Le principe : l’agent ne peut prétendre à une indemnité compensatrice du préjudice subi en cas de rupture du contrat pendant la période d’essai.
Depuis une décision de la chambre commerciale de la Cour de cassation du 17 juillet 2001, récemment confirmée, il est possible d’insérer dans un contrat d’agent commercial une période d’essai. Mais en cas de rupture par le mandant pendant cette période, l’agent ne peut prétendre à une indemnité compensatrice du préjudice subi.
La jurisprudence motive toujours son refus d’indemnisation selon le même attendu, à savoir que « le statut des agents commerciaux, qui suppose pour son application que la convention soit définitivement conclue, n’interdit pas une période d’essai ».
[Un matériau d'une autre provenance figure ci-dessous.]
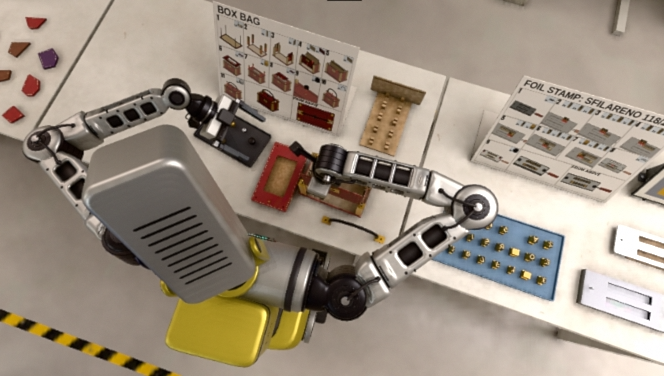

Dans l’arrêt commenté, le raisonnement de la Cour est le suivant : pendant la période d’essai, le contrat d’agence commerciale n’est pas définitivement conclu. Il en résulterait, selon la Haute juridiction, que le statut d’agent commercial ne serait pas applicable durant cette période. Par conséquent, l’agent ne pourrait pas revendiquer le bénéfice de l’indemnité de fin de contrat.
Or, ce raisonnement est critiqué par une grande partie de la doctrine, qui décrie l’absence de justification juridique d’une telle postulation allant à l’encontre du caractère d’ordre public du statut d’agent commercial.
Les perspectives : une interprétation moins restrictive des activités de négociation.
En réponse à la question préjudicielle posée le 6 décembre 2016 par la Cour de cassation, la Cour de justice de l’Union européenne a conclu que, concernant l’insertion d’une période d’essai, « il y a lieu de considérer qu’une telle stipulation, qui relève de la liberté contractuelle des parties au contrat d’agence commerciale, n’est pas en soi interdite par [la] directive [du 18 décembre 1986] » (relative à la coordination des droits des Etats membres concernant les agents commerciaux indépendants).
La Cour a indiqué que le maintien de l’indemnité en période d’essai était notamment corroboré par l’objectif de protection de l’agent poursuivi par la directive de 1986.
Plus encore, ce même objectif de protection pourrait à l’avenir imposer une interprétation moins restrictive de la condition d’exercice d’une activité de négociation. La jurisprudence pourrait substituer le pouvoir de négocier le principe de la conclusion du contrat à celui de son contenu.
En revanche, la demande d’une question préjudicielle sur ce point n’a jamais été acceptée. L’arrêt du 19 avril 2018 en démontre la nécessité avec plus encore de pertinence.